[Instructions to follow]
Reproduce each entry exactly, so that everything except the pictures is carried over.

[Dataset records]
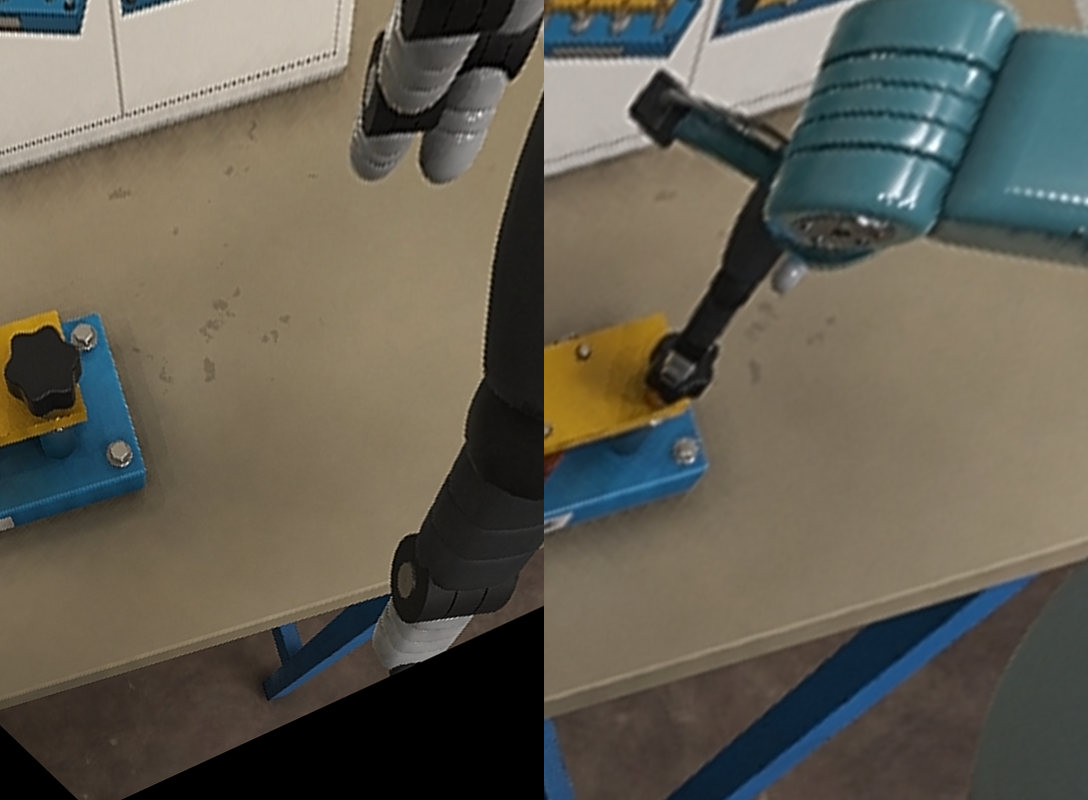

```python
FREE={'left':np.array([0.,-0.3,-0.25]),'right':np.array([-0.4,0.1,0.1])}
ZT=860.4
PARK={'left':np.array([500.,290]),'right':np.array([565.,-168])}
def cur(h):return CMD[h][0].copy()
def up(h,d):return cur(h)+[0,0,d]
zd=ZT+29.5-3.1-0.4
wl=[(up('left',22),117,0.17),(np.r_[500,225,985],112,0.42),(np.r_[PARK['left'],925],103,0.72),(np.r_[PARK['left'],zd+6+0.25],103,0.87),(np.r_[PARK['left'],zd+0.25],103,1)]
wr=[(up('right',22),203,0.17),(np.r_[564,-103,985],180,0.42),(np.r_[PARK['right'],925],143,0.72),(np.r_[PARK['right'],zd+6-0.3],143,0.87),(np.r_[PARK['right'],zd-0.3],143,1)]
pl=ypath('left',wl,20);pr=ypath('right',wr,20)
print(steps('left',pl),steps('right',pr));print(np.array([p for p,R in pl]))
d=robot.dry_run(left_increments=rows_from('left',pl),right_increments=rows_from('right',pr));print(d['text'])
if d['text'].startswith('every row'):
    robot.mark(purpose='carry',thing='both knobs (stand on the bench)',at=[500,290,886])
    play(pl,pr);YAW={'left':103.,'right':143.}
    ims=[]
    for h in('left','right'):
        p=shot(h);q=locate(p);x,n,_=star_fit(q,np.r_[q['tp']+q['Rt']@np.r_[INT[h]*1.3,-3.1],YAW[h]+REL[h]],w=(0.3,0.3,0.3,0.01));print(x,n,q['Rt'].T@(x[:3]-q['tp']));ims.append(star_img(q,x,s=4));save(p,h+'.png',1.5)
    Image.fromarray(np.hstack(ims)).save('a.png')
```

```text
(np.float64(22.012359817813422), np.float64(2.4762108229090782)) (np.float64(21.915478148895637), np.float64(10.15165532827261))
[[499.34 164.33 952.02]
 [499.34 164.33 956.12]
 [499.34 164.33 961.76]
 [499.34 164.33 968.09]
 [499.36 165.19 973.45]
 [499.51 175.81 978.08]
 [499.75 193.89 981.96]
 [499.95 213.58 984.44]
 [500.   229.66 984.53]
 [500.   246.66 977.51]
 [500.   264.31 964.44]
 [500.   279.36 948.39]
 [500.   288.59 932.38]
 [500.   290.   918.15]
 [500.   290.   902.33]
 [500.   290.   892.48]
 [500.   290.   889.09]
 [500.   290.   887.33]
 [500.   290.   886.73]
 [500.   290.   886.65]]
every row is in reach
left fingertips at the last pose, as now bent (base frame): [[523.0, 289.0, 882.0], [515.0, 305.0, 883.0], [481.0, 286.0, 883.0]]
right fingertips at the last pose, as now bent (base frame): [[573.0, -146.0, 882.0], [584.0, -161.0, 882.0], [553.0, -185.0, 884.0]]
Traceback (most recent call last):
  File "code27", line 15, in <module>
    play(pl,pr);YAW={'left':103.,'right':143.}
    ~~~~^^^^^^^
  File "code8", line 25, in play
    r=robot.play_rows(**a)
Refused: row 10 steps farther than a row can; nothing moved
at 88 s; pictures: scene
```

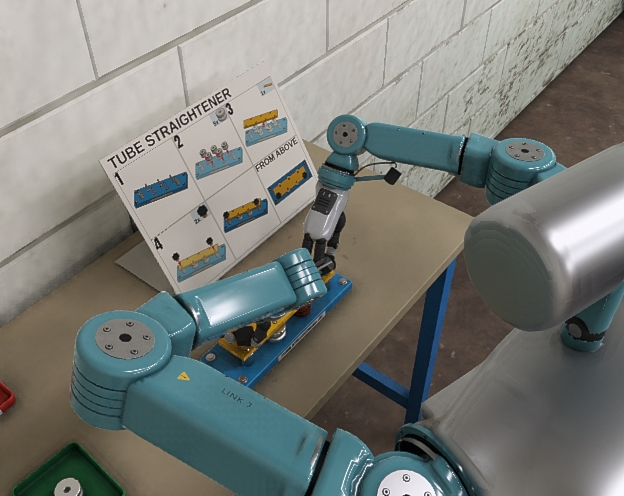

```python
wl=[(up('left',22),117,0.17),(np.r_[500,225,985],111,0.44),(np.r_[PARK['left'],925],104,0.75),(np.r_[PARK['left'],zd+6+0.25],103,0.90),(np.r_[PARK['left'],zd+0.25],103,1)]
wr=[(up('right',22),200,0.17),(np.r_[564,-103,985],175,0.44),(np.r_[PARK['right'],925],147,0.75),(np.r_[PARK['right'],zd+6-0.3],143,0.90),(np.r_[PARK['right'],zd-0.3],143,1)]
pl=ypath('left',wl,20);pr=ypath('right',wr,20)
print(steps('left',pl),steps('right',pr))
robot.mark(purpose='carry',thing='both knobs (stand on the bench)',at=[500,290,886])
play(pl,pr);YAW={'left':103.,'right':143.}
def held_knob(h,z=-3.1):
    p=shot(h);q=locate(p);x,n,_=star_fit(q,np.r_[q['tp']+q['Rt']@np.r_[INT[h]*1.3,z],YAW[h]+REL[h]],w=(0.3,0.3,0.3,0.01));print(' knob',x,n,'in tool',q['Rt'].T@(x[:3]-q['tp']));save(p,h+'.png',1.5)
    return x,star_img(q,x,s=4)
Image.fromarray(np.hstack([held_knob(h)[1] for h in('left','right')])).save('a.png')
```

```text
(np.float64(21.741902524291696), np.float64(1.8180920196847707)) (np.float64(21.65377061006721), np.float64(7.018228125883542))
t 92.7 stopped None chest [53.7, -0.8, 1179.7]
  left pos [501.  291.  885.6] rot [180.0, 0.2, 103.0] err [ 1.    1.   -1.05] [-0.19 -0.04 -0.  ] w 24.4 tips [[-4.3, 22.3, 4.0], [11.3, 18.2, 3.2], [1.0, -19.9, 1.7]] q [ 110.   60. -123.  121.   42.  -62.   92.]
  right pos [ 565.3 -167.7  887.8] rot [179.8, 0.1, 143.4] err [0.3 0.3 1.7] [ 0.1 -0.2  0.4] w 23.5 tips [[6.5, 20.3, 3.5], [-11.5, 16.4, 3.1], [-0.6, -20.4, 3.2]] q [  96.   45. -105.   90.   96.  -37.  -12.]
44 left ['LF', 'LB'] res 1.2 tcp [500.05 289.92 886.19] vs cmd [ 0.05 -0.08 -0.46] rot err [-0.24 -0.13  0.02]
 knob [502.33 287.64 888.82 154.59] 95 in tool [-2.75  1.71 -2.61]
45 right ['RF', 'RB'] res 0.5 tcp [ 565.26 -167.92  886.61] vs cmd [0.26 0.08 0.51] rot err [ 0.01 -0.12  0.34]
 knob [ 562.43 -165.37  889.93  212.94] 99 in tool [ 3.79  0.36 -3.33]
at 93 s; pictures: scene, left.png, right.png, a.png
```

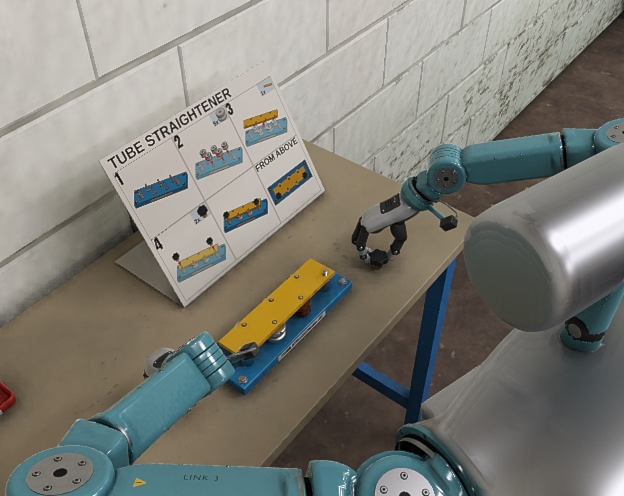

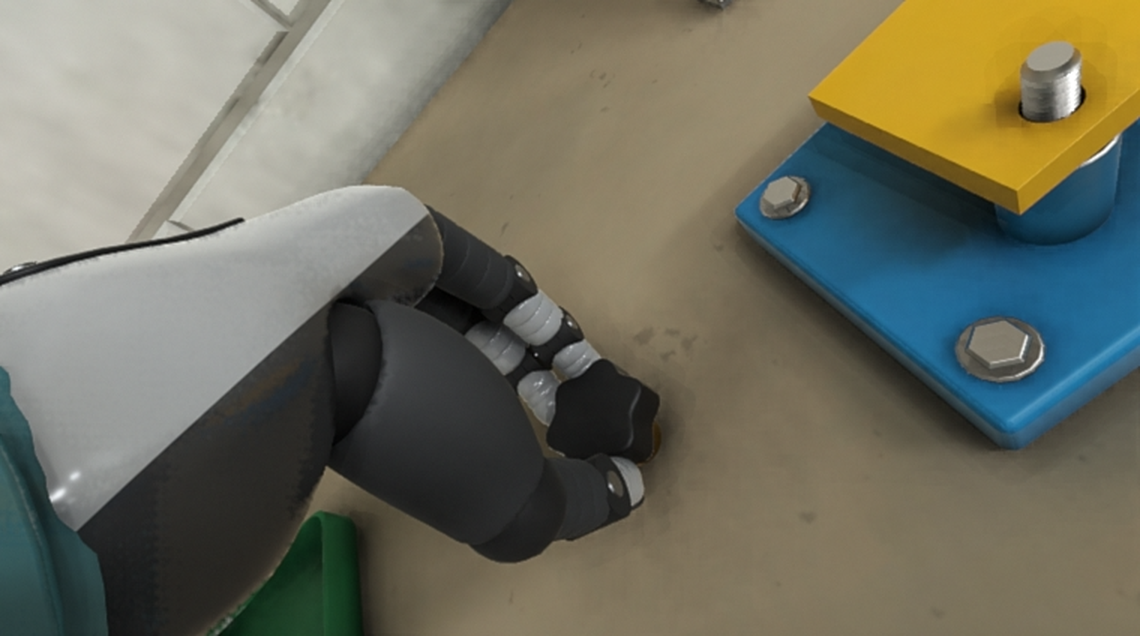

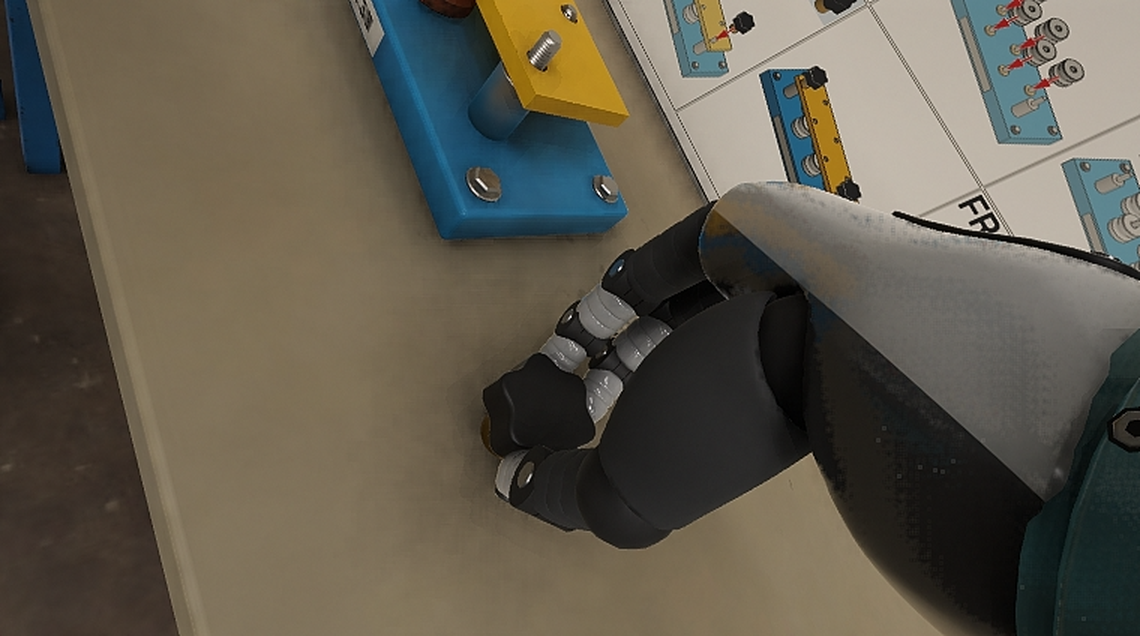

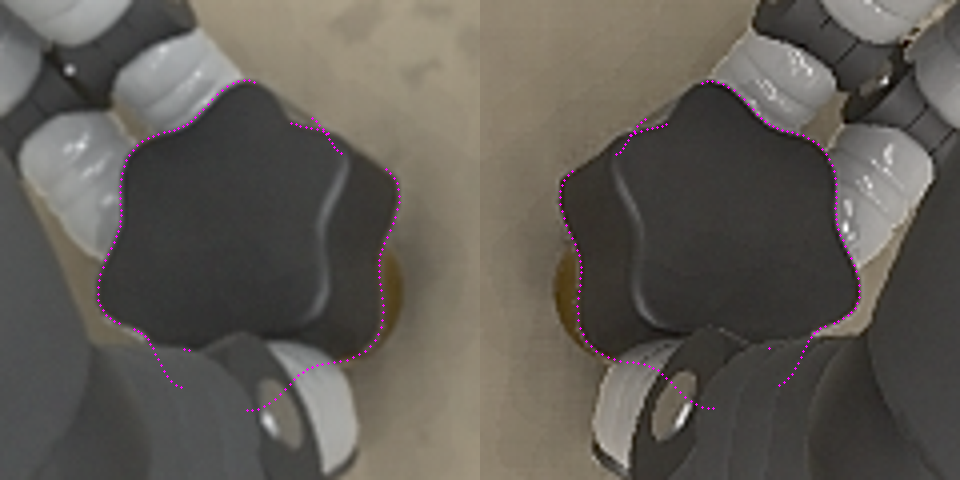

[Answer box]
```python
FREE={'left':np.array([0.,-0.3,-0.25]),'right':np.array([-0.4,0.1,0.1])}
ZT=860.4
PARK={'left':np.array([500.,290]),'right':np.array([565.,-168])}
def cur(h):return CMD[h][0].copy()
def up(h,d):return cur(h)+[0,0,d]
zd=ZT+29.5-3.1-0.4
wl=[(up('left',22),117,0.17),(np.r_[500,225,985],112,0.42),(np.r_[PARK['left'],925],103,0.72),(np.r_[PARK['left'],zd+6+0.25],103,0.87),(np.r_[PARK['left'],zd+0.25],103,1)]
wr=[(up('right',22),203,0.17),(np.r_[564,-103,985],180,0.42),(np.r_[PARK['right'],925],143,0.72),(np.r_[PARK['right'],zd+6-0.3],143,0.87),(np.r_[PARK['right'],zd-0.3],143,1)]
pl=ypath('left',wl,20);pr=ypath('right',wr,20)
print(steps('left',pl),steps('right',pr));print(np.array([p for p,R in pl]))
d=robot.dry_run(left_increments=rows_from('left',pl),right_increments=rows_from('right',pr));print(d['text'])
if d['text'].startswith('every row'):
    robot.mark(purpose='carry',thing='both knobs (stand on the bench)',at=[500,290,886])
    play(pl,pr);YAW={'left':103.,'right':143.}
    ims=[]
    for h in('left','right'):
        p=shot(h);q=locate(p);x,n,_=star_fit(q,np.r_[q['tp']+q['Rt']@np.r_[INT[h]*1.3,-3.1],YAW[h]+REL[h]],w=(0.3,0.3,0.3,0.01));print(x,n,q['Rt'].T@(x[:3]-q['tp']));ims.append(star_img(q,x,s=4));save(p,h+'.png',1.5)
    Image.fromarray(np.hstack(ims)).save('a.png')
```

```text
(np.float64(22.012359817813422), np.float64(2.4762108229090782)) (np.float64(21.915478148895637), np.float64(10.15165532827261))
[[499.34 164.33 952.02]
 [499.34 164.33 956.12]
 [499.34 164.33 961.76]
 [499.34 164.33 968.09]
 [499.36 165.19 973.45]
 [499.51 175.81 978.08]
 [499.75 193.89 981.96]
 [499.95 213.58 984.44]
 [500.   229.66 984.53]
 [500.   246.66 977.51]
 [500.   264.31 964.44]
 [500.   279.36 948.39]
 [500.   288.59 932.38]
 [500.   290.   918.15]
 [500.   290.   902.33]
 [500.   290.   892.48]
 [500.   290.   889.09]
 [500.   290.   887.33]
 [500.   290.   886.73]
 [500.   290.   886.65]]
every row is in reach
left fingertips at the last pose, as now bent (base frame): [[523.0, 289.0, 882.0], [515.0, 305.0, 883.0], [481.0, 286.0, 883.0]]
right fingertips at the last pose, as now bent (base frame): [[573.0, -146.0, 882.0], [584.0, -161.0, 882.0], [553.0, -185.0, 884.0]]
Traceback (most recent call last):
  File "code27", line 15, in <module>
    play(pl,pr);YAW={'left':103.,'right':143.}
    ~~~~^^^^^^^
  File "code8", line 25, in play
    r=robot.play_rows(**a)
Refused: row 10 steps farther than a row can; nothing moved
at 88 s; pictures: scene
```


```python
wl=[(up('left',22),117,0.17),(np.r_[500,225,985],111,0.44),(np.r_[PARK['left'],925],104,0.75),(np.r_[PARK['left'],zd+6+0.25],103,0.90),(np.r_[PARK['left'],zd+0.25],103,1)]
wr=[(up('right',22),200,0.17),(np.r_[564,-103,985],175,0.44),(np.r_[PARK['right'],925],147,0.75),(np.r_[PARK['right'],zd+6-0.3],143,0.90),(np.r_[PARK['right'],zd-0.3],143,1)]
pl=ypath('left',wl,20);pr=ypath('right',wr,20)
print(steps('left',pl),steps('right',pr))
robot.mark(purpose='carry',thing='both knobs (stand on the bench)',at=[500,290,886])
play(pl,pr);YAW={'left':103.,'right':143.}
def held_knob(h,z=-3.1):
    p=shot(h);q=locate(p);x,n,_=star_fit(q,np.r_[q['tp']+q['Rt']@np.r_[INT[h]*1.3,z],YAW[h]+REL[h]],w=(0.3,0.3,0.3,0.01));print(' knob',x,n,'in tool',q['Rt'].T@(x[:3]-q['tp']));save(p,h+'.png',1.5)
    return x,star_img(q,x,s=4)
Image.fromarray(np.hstack([held_knob(h)[1] for h in('left','right')])).save('a.png')
```

```text
(np.float64(21.741902524291696), np.float64(1.8180920196847707)) (np.float64(21.65377061006721), np.float64(7.018228125883542))
t 92.7 stopped None chest [53.7, -0.8, 1179.7]
  left pos [501.  291.  885.6] rot [180.0, 0.2, 103.0] err [ 1.    1.   -1.05] [-0.19 -0.04 -0.  ] w 24.4 tips [[-4.3, 22.3, 4.0], [11.3, 18.2, 3.2], [1.0, -19.9, 1.7]] q [ 110.   60. -123.  121.   42.  -62.   92.]
  right pos [ 565.3 -167.7  887.8] rot [179.8, 0.1, 143.4] err [0.3 0.3 1.7] [ 0.1 -0.2  0.4] w 23.5 tips [[6.5, 20.3, 3.5], [-11.5, 16.4, 3.1], [-0.6, -20.4, 3.2]] q [  96.   45. -105.   90.   96.  -37.  -12.]
44 left ['LF', 'LB'] res 1.2 tcp [500.05 289.92 886.19] vs cmd [ 0.05 -0.08 -0.46] rot err [-0.24 -0.13  0.02]
 knob [502.33 287.64 888.82 154.59] 95 in tool [-2.75  1.71 -2.61]
45 right ['RF', 'RB'] res 0.5 tcp [ 565.26 -167.92  886.61] vs cmd [0.26 0.08 0.51] rot err [ 0.01 -0.12  0.34]
 knob [ 562.43 -165.37  889.93  212.94] 99 in tool [ 3.79  0.36 -3.33]
at 93 s; pictures: scene, left.png, right.png, a.png
```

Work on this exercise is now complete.